Quinn Priester readies for a return to baseball, invite to big league camp

Quinn Priester

Quinn Priester is ready to learn.

When the 2019 first-round draft pick of the Pittsburgh Pirates leaves for spring training on Feb. 12, he will be heading to the club’s major league camp as a non-roster invitee. The 20-year-old Cary-Grove graduate knows he has much to learn from his big league teammates.

“They’ve already gone through the growing pains that I’m going through,” Priester told the Northwest Herald.

After a disruptive 2020, during which the minor league baseball season was canceled and Priester lost his grandfather to COVID-19, it’s time for a new beginning. With it comes high expectations, although that’s nothing new for Priester.

MLB.com named him a top 100 prospect in baseball, coming in at No. 52. He ranks 15th among right-handed pitchers and third among Pirates prospects. MLB.com estimates he’ll be ready for the major leagues in 2023. With only about half a season of minor league experience from 2019, the journey has only just begun.

In September, Priester briefly earned a spot at the Pirates’ alternate training facility in Altoona, Pennsylvania. It was a chance to return to some form of organized baseball after spending most of the summer working out with other top prospects in the Chicago area.

To stay in baseball shape last summer, Priester threw live sessions at the Cary-Grove baseball field with the likes of Alek Thomas (the Diamondbacks’ 2018 second-round pick), Donivan Williams (a 2017 14th-round pick of the Cardinals), Antoine Kelly (a 2019 second-round pick of the Brewers), former C-G catchers Drew Stengren, who now plays at Central Michigan, and Wyatt Mascarella, who is now in the Royals farm system.

Priester was spending time at home and occasionally visiting an uncle’s lake house in Wisconsin – in other words, enjoying his summer in ways that pro baseball players rarely get to – when the Pirates told him to pack his bags for Altoona.

Every team had an alternate facility in 2020. In effect, they served as small-scale Triple A locations. Priester was a call away from the major leagues, but the Pirates had little intention of calling him up yet. Instead, he trained and pitched against some of the organization’s top minor league players.

“I was able to ask so many questions and be able to learn through failing,” Priester said.

That continued into the fall at the instructional league in Florida. Priester played against some of the top prospects from other teams with facilities in Florida. For the first time in a year, Priester was pitching in real games.

“It was weird,” Priester said. “I forgot that you actually have to control runners.
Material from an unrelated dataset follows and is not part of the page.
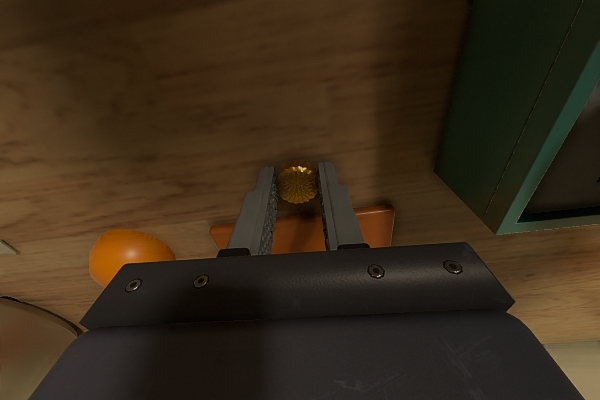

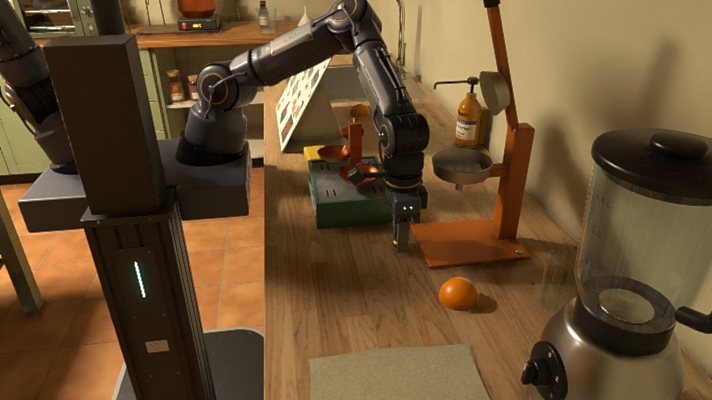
Having to account for runners on base and not let them take an extra bag, it was weird. It was like trying to relearn it all over again.”
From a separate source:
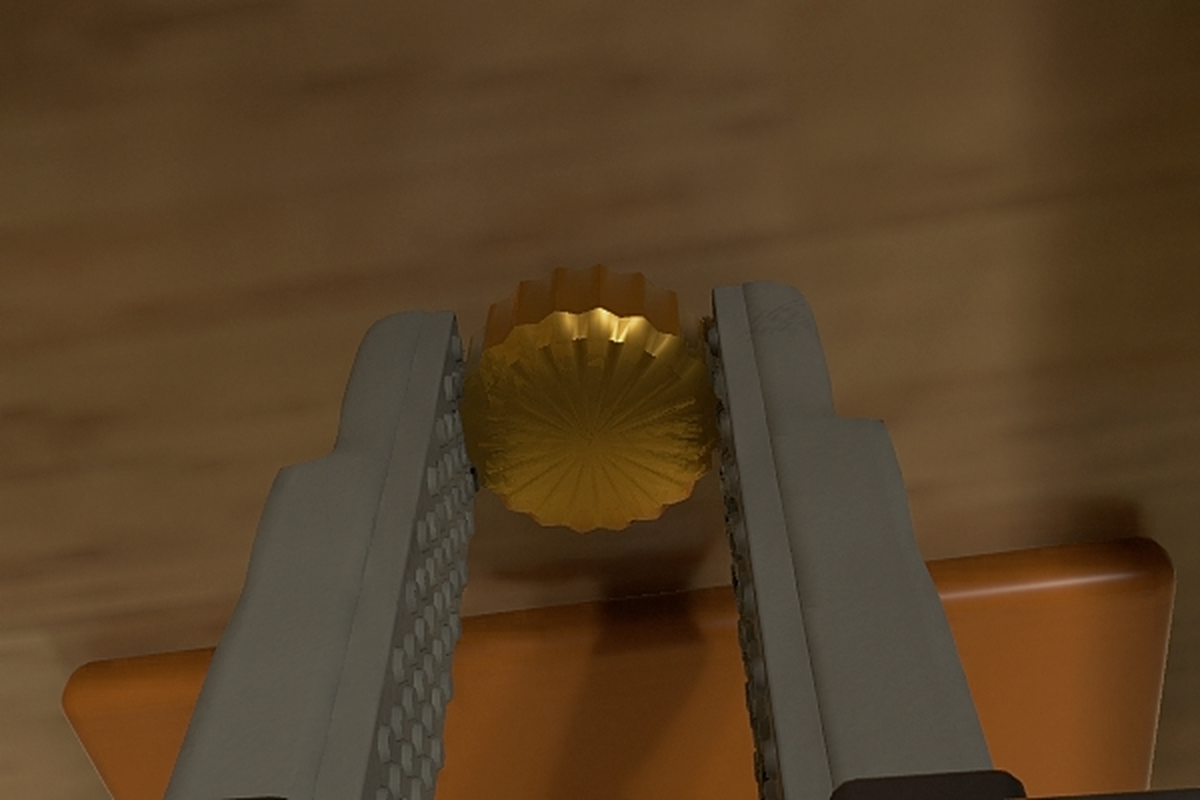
An invite to big league camp represents yet another opportunity to test himself. Priester said he’s looking at this as a chance to see where he needs to improve.

He has already gained a few miles per hour on his fastball in the past year. He worked with Scott Swanson from FullReps Training Center in Camp Hill, Pennsylvania, to eliminate any wasted movement in his throwing motion.

The biggest adjustment they made was shortening Priester’s stride on the mound. The result has been more velocity and more consistent velocity. Priester said at the instructional league he was hitting 99 miles per hour and holding 96 to 97 miles per hour consistently over three or four innings.

Swanson and Priester met through a former coach of Preister’s, Mike Phelps. FullReps is a movement-based development center that works predominantly with throwers. They’ll do mechanical efficiency screenings and 3D capture to look for ways to improve movement.

Priester first went out to Pennsylvania to work with Swanson last June.

“When Quinn came to us, he moved really well to begin with,” Swanson said. “The biggest thing for Quinn was he’s a young kid with a super live arm and he’s going to start to log a lot of innings. When he came to us, it was more so helping him manage the framework of how he can modulate stress during the offseason.”

Swanson, a 2013 Binghamton graduate who played Division I baseball for the Bearcats, suffered numerous injuries throughout his playing career and has since devoted himself to finding more efficient ways to throw.

Through FullReps’ data-driven approach, Swanson helped Priester shorten his stride and decelerate his torso with the help of various targeted exercises.

“Quinn’s an athlete who’s very open to feedback,” Swanson said. “He interpreted the things we were telling him really well and he kind of wrote his own program. He took what he liked, what was creating results. He’s in a good place right now.”

His fastball and his curveball remain his primary pitches. Priester hopes to continue improving his changeup this year.

What the minor league baseball season might look like is anyone’s guess at this point. Baseball America reported last month that lower-level players in Single-A and Double-A wouldn’t start spring training until after the major league players leave their organization’s facility. That will result in a delayed season for those lower levels.

Last week, the MLB Players Association rejected a proposal from the league to delay the start of spring training and the major league season. Spring training will start on time. What happens next for a prospect like Priester is anyone’s guess.

He’s not even sure what comes next.

“In terms of moving levels [in the minors], that’s not something that’s within my control,” Priester said. “I just want to pitch well and that will take care of itself.”